A group of 12 Democratic AGs have sued the Trump administration over the president’s tariffs. The group was led by the AGs from Arizona and Oregon but also included New York’s AG Letitia James.
The legal challenge, led by Arizona Attorney General Kris Mayes and Oregon Attorney General Dan Rayfield, seeks to halt the enforcement of the global tariffs Trump levied that invoked a wartime law granting presidents the power to oversee trade if the United States is in a state of emergency.
“By claiming the authority to impose immense and ever-changing tariffs on whatever goods entering the United States he chooses, for whatever reason he finds convenient to declare an emergency, the President has upended the constitutional order and brought chaos to the American economy,” said the complaint Democratic attorneys general filed in the U.S. Court of International Trade…
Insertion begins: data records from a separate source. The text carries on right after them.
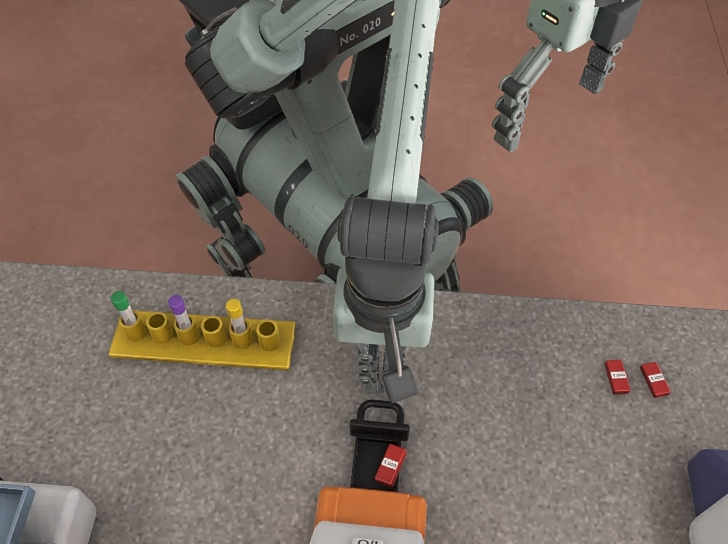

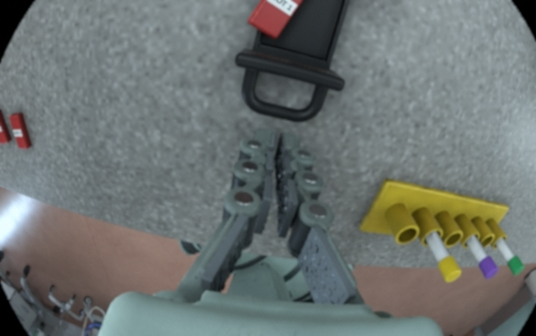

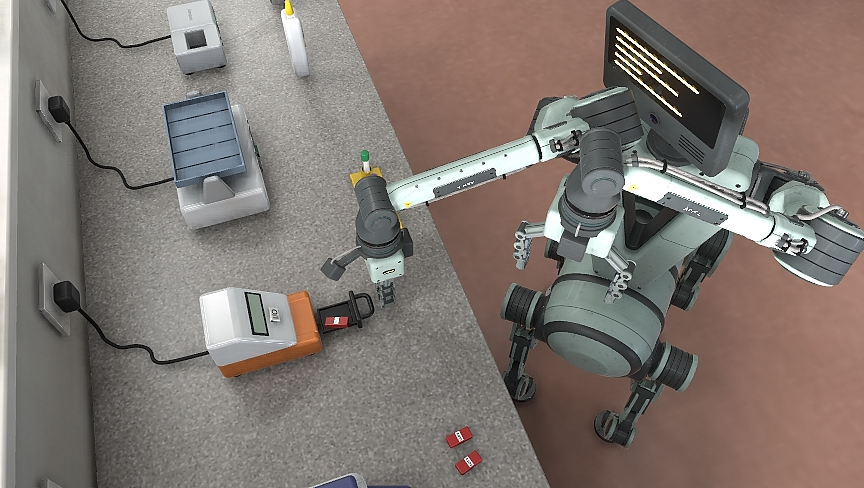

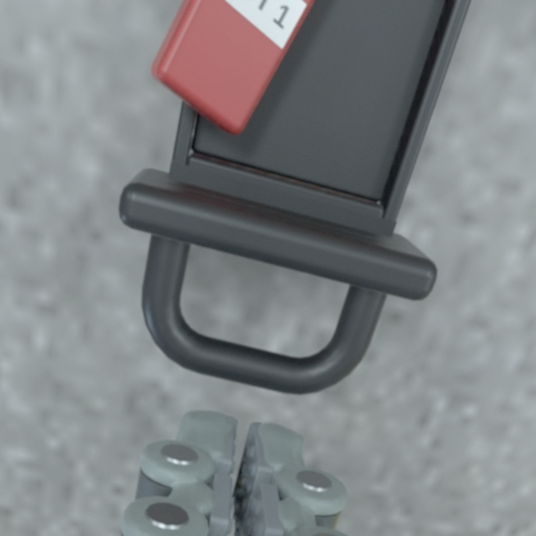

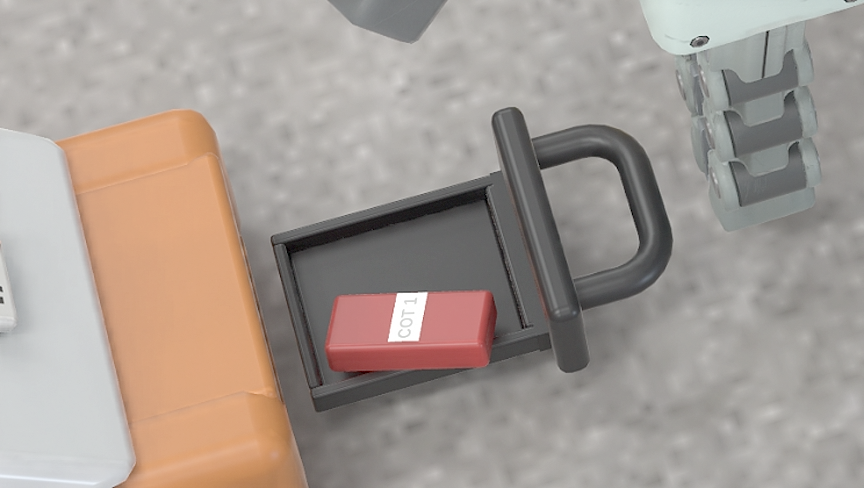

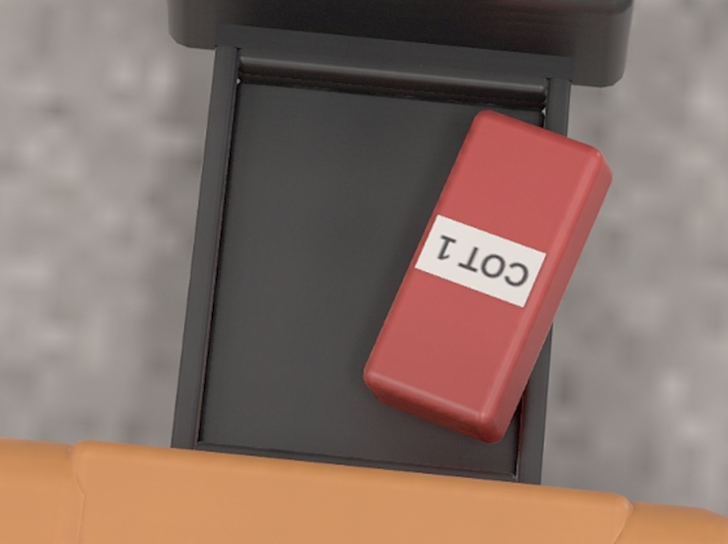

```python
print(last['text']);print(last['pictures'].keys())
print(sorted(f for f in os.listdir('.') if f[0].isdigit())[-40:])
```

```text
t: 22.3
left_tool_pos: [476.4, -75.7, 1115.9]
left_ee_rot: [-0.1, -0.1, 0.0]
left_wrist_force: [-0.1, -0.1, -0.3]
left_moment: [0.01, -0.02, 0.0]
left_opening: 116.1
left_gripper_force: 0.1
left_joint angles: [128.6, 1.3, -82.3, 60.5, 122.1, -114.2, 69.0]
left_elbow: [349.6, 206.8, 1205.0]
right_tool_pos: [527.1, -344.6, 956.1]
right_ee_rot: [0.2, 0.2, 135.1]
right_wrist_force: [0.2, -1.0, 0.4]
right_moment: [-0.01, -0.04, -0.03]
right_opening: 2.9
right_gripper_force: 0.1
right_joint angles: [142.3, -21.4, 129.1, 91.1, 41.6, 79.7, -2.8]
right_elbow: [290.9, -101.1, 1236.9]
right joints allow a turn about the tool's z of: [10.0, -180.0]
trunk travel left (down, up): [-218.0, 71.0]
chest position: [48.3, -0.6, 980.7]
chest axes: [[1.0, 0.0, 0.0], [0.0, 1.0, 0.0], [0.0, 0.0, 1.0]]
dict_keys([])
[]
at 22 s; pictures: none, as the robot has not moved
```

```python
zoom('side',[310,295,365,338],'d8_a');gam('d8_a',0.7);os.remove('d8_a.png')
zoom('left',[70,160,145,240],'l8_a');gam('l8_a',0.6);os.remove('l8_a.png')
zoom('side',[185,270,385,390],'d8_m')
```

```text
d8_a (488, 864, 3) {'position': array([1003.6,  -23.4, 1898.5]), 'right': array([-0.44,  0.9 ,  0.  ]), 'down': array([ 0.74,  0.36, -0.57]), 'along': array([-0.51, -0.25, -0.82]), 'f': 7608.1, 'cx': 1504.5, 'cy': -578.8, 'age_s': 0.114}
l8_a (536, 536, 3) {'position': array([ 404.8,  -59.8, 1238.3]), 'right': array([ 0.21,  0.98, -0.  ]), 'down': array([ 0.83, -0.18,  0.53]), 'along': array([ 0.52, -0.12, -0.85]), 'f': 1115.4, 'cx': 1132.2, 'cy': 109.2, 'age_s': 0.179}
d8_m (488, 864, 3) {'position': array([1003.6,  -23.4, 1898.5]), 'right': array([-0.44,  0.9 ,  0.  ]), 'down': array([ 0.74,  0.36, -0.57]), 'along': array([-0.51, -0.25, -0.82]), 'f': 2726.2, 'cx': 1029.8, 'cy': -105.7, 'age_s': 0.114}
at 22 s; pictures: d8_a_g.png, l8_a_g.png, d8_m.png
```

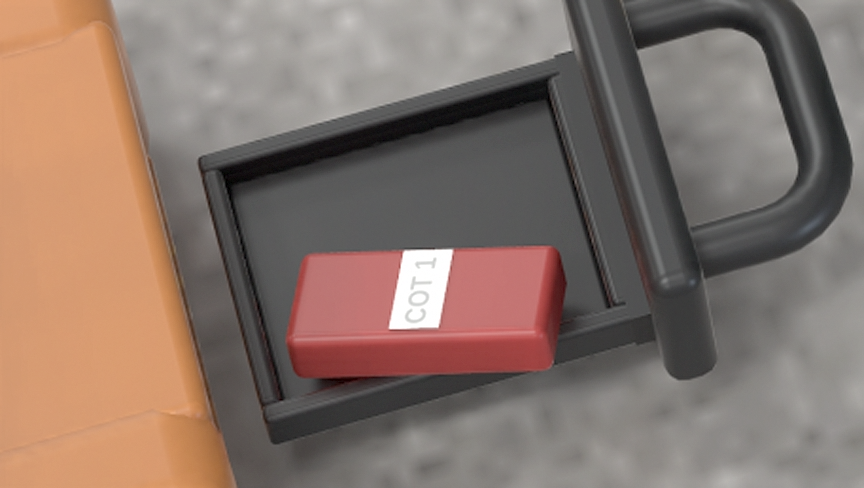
New York Attorney General Letitia James, a frequent target of Trump’s attacks, argued that the tariffs “will lead to more inflation, unemployment, and economic damage” and that U.S. consumers will be forced to foot the bill for what amount to high import taxes.
White House spokesperson Kush Desai gave a statement mentioning James by name.
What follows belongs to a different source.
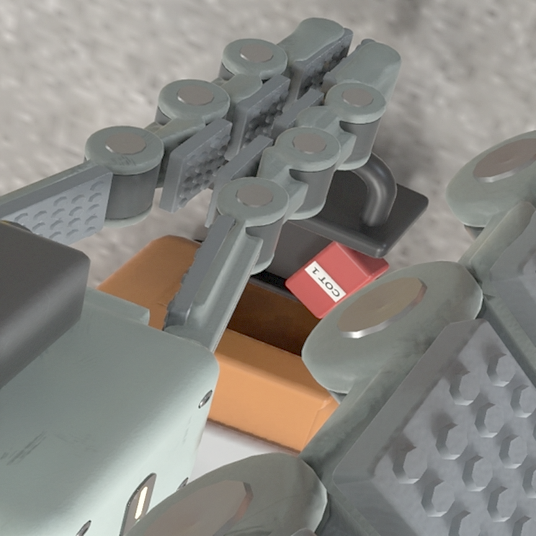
“Once again, Democrats like Letitia James are prioritizing a witch hunt against President Trump over protecting the safety and wellbeing of their constituents,” he said. “The Trump Administration remains committed to using its full legal authority to confront the distinct national emergencies our country is currently facing — both the scourge of illegal migration and fentanyl flows across our border and the exploding annual U.S. goods trade deficit.”
The AGs argue that President Trump doesn’t have the authority to put tariffs in place and that the emergency declaration he has used to do so doesn’t hold up. Specifically, Trump has justified the tariffs with reference to an emergency created by the flow of fentanyl across the border. Here’s a bit of the lawsuit’s argument.
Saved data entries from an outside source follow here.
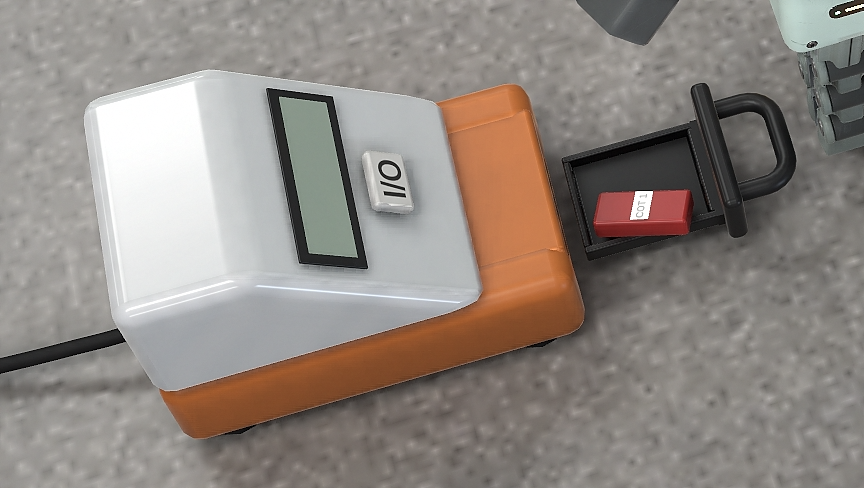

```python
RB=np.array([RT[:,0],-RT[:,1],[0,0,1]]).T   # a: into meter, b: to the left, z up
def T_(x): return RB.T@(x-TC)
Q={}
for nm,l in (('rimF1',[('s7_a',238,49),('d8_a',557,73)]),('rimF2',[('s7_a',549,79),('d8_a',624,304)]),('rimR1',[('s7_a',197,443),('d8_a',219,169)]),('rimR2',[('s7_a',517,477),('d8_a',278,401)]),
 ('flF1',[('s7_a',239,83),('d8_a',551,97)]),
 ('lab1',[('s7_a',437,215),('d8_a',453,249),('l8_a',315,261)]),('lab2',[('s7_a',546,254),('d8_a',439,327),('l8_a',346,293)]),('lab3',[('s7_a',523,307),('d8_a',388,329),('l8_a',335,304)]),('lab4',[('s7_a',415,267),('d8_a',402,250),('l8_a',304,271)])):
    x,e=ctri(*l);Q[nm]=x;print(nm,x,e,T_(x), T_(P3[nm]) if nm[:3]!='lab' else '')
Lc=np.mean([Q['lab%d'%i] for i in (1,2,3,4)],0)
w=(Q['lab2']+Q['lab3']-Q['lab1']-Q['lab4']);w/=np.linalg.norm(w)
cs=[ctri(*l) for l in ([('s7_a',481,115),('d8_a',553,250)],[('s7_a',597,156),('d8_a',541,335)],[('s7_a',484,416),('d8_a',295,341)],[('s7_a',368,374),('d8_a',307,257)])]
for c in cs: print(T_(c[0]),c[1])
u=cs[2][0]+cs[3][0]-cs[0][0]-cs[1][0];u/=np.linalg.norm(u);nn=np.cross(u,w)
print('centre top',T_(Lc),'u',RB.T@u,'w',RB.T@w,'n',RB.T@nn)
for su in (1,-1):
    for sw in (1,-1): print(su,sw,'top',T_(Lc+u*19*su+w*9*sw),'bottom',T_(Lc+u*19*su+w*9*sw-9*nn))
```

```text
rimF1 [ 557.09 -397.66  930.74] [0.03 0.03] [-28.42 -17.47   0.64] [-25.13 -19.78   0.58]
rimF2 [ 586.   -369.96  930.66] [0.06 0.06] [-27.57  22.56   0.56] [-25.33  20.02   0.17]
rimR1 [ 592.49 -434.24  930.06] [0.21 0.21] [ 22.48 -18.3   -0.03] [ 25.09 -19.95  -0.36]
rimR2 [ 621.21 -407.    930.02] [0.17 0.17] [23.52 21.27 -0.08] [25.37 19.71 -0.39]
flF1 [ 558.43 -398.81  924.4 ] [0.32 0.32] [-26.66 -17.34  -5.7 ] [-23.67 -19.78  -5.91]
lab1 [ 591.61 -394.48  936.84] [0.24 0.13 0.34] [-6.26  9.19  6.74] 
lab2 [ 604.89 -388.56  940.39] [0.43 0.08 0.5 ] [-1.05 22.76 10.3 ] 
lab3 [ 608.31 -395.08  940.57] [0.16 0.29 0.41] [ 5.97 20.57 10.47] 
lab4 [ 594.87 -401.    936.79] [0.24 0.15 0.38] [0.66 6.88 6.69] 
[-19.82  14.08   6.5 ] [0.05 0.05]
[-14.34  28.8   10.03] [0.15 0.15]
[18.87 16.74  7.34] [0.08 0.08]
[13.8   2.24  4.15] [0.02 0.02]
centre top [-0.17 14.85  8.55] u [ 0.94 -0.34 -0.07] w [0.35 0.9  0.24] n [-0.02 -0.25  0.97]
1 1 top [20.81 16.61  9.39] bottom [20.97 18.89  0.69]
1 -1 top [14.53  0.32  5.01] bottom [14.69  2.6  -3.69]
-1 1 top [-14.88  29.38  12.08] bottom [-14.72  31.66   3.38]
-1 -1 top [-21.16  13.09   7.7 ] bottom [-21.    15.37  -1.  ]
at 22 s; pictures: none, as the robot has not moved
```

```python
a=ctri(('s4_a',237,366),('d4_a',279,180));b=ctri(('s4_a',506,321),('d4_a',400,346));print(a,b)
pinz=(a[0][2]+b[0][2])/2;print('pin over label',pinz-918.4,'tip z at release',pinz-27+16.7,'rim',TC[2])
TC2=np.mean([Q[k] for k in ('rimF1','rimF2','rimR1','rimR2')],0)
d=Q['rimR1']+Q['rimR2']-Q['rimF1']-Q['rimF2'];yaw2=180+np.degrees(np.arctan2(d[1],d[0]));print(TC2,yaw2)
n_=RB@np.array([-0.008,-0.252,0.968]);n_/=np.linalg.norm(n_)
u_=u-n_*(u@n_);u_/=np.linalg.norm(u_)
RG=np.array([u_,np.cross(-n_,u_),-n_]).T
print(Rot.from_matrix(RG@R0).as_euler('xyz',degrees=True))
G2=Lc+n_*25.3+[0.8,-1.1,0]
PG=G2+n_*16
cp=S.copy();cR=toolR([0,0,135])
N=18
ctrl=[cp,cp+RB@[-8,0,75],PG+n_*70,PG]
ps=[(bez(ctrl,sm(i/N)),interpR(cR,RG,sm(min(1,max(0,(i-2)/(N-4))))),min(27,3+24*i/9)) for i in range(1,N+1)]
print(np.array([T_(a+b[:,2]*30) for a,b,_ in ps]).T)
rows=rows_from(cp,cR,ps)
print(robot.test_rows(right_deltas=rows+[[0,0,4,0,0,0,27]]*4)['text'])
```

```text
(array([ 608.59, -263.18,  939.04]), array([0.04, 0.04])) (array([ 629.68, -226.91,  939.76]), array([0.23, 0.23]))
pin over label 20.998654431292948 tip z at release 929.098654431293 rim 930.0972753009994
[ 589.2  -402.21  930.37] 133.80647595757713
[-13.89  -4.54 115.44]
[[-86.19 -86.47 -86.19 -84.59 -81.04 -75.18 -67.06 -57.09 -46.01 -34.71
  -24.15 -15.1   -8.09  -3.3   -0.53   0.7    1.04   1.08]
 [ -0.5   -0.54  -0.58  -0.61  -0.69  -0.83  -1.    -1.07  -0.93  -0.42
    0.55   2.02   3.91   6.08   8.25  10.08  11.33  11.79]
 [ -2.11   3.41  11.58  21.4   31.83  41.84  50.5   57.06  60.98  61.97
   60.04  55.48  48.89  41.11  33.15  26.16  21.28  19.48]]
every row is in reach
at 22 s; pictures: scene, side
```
By the 1970s, Congress had grown troubled with the proliferation of emergency declarations under laws like the Trading with the Enemies Act (TWEA). Such laws were originally intended to lend the President special or heightened powers during times of crisis but were ultimately used as shortcuts around peacetime constraints on the President’s powers. Congress recognized that the exception threatened to swallow the rule. As one House report on efforts to reform TWEA noted, TWEA bestowed upon the President “essentially an unlimited grant of authority for the President to exercise, at his discretion, broad powers in both the domestic and international economic arena, without congressional review.”
One reform Congress made to curb the President’s emergency powers was to restrict TWEA to its original purpose, limiting its application to “time[s] of war.” At the same time, Congress enacted IEEPA, which allowed the President to regulate imports and exports in response to certain non-wartime emergencies, while stressing that the triggering event had to be an “unusual and extraordinary threat.” Thus, it is not enough that the President declare a national emergency under the National Emergencies Act (NEA); only those arising from unusual and extraordinary threats originating “in whole or substantial part outside the United States” unlock IEEPA’s grant of powers. Id. Congress also subjected the President’s authority under IEEPA to reporting requirements and reserved for itself the ability to terminate declared emergencies by joint resolution.
Not once has any other President used IEEPA to impose tariffs. In the nearly five decades since IEEPA was enacted, no other President has imposed tariffs based on the existence of any national emergency, despite global anti-narcotics campaigns spearheaded by the United States and longstanding trade deficits.
The bottom line is that the AGs want a court to rule the tariffs illegal and declare this a matter for congress. If that happens the current tariffs (at least the ones on our end) would presumably vanish along with any existing interest on the part of other nations in negotiating new trade deals with the US. No doubt this sounds pretty good to China right now. Other countries might also be tempted to wait it out and see if Democrats can solve the problem for them.